Goose Bay has a huge and well founded reputation as an air force base with a proud history in WWII which has continued on to include nukes (although I wouldn’t exactly call a USAF flight originating out of Goose Bay detonating a nuke over the St. Lawrence a high point), SAC, more recent international training, and SAR.

Gander, not Goose Bay, controls air traffic on the western side of the North Atlantic, but Goose Bay catches planes that are tired from flapping their wings against the jet stream and tops up their tanks.

Goose Bay is toppers as an Air Force base, but is barely on the map as a passenger airport, and the Goose Bay + Happy Valley community is a very small town.
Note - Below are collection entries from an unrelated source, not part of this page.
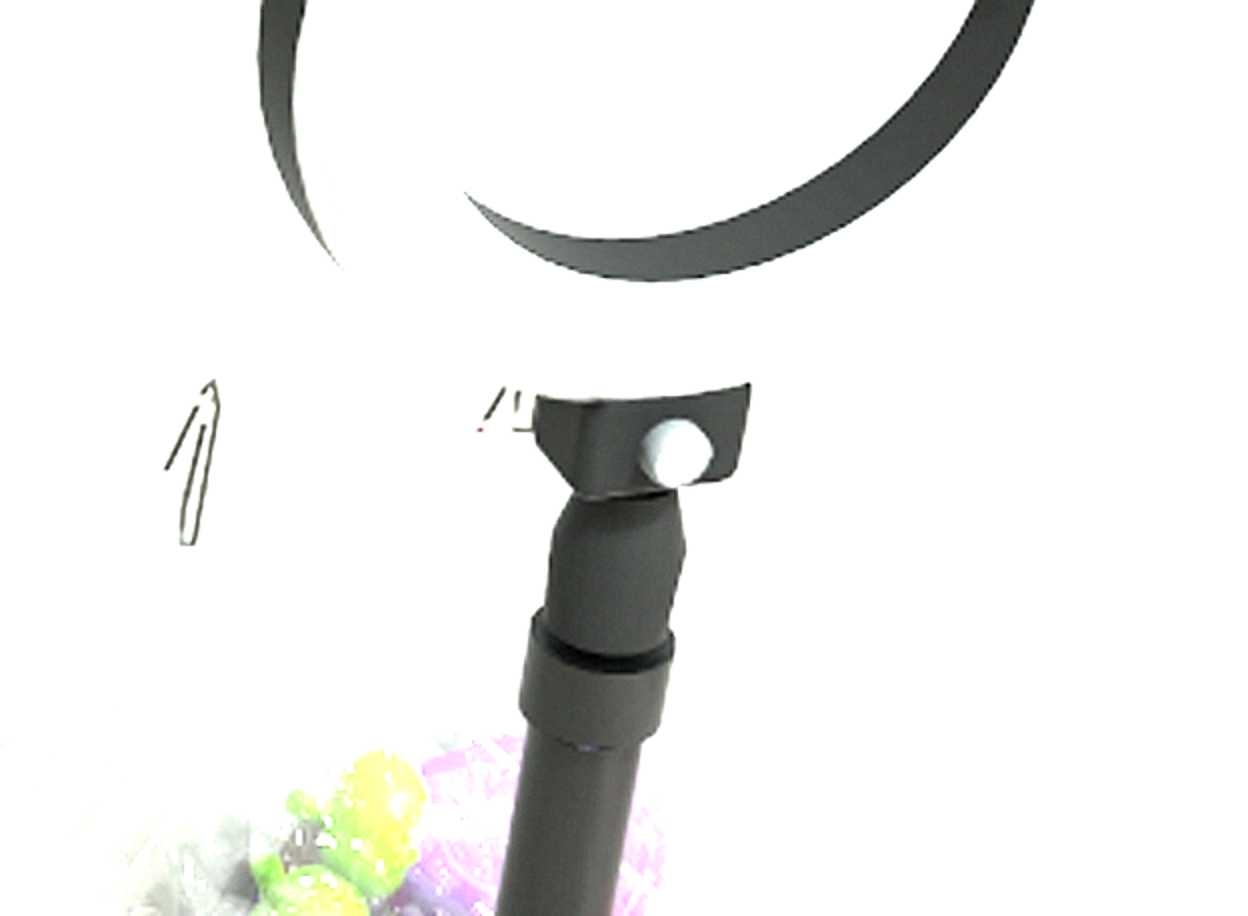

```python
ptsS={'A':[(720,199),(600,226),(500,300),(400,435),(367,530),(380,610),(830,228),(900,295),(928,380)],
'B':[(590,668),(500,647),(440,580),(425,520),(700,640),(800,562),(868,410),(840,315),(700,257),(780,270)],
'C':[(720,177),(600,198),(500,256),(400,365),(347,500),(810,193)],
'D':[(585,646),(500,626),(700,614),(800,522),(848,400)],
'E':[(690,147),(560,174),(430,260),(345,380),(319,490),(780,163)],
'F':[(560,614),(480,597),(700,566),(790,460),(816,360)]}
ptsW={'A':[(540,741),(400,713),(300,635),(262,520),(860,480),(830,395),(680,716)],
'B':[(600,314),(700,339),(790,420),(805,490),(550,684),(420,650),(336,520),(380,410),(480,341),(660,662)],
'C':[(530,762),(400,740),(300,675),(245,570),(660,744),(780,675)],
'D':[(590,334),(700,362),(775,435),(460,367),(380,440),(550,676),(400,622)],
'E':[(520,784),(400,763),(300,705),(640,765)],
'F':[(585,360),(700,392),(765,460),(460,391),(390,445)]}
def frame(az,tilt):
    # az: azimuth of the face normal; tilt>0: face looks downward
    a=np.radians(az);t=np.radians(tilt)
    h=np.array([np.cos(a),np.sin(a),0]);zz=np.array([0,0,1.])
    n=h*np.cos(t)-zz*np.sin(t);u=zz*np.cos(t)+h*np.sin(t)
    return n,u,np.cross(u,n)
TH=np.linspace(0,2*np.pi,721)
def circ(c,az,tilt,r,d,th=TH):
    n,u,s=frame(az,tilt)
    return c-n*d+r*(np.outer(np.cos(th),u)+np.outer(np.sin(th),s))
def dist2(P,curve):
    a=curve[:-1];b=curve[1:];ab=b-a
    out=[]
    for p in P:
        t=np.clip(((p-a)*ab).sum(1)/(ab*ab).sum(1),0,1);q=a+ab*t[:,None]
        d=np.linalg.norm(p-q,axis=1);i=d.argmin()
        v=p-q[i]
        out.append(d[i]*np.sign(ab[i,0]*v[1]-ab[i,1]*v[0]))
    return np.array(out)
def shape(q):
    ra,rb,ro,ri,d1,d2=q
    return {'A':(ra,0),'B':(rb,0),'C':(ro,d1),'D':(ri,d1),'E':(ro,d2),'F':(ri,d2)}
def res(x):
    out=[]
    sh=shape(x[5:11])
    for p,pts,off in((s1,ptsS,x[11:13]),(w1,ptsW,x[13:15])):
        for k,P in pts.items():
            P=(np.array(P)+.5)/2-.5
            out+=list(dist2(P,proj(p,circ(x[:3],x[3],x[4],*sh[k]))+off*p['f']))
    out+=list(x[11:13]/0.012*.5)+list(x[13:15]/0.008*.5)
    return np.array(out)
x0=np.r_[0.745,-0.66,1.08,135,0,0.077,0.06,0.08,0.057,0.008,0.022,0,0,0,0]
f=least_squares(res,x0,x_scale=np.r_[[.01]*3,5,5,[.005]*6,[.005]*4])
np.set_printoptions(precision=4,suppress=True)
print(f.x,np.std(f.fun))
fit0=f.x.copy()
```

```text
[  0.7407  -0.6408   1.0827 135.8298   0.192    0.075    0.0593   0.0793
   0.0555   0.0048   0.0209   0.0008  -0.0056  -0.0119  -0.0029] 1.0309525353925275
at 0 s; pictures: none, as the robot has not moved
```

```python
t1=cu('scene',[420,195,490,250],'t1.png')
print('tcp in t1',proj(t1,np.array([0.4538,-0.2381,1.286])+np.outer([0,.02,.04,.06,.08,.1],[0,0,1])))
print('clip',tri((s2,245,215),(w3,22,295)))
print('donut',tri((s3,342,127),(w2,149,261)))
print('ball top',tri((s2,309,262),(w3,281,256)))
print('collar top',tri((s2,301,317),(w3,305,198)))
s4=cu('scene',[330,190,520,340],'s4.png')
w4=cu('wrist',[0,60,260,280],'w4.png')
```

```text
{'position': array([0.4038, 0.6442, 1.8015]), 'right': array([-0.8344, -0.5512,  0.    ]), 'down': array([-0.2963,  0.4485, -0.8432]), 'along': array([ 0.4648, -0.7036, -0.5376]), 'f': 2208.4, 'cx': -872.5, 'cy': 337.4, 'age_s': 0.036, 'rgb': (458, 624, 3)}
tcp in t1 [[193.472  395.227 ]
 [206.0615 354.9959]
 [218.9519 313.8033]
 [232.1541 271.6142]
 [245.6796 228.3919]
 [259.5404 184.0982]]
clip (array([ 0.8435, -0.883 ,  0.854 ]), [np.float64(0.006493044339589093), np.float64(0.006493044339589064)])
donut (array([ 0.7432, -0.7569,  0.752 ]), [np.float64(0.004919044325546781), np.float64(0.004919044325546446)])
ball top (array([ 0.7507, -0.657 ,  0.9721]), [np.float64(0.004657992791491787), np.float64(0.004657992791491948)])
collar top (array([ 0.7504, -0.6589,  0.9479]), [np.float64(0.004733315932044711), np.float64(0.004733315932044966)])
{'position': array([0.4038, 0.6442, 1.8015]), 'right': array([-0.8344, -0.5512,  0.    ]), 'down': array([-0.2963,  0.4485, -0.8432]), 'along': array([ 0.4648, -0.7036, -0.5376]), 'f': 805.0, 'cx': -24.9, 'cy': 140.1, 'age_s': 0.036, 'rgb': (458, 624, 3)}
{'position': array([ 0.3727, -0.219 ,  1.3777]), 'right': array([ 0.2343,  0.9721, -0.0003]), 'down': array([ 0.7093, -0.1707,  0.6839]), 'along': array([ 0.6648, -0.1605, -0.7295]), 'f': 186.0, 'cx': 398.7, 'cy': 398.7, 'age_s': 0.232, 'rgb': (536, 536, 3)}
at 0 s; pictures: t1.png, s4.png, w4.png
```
To put this in perspective, imagine 16,000 of Krishna’s wives dropping out of the sky on your city, London, Ontario, (2.4% of London’s population, which is the same proportion as what descended on Goose Bay) shortly before midnight on a Friday night a week before the solstice, demanding to be driven about and put up in hotels and motels. Or imagine that the 144,000 redeemed from the earth in Revelation 14:1–5 landed late on a Friday night in Metro Toronto demanding the same thing (2.4% of Metro Toronto’s population, which is the same proportion as what descended on Goose Bay) .

The one thing that Goose Bay had that neither London nor Toronto would have in proportionally similar circumstances was the barracks, which were ideal, but for the heat not working in some rooms, which was not a known or reasonably foreseeable fact when the decision was made during the emergency. In short, the right decision was made.

And it was built by Americans and presently is being maintained by a British company (Serco), so it’s ironic that it was Americans and British who were so evilly imprisoned in the barracks in coffin sized beds with icicles for sheets.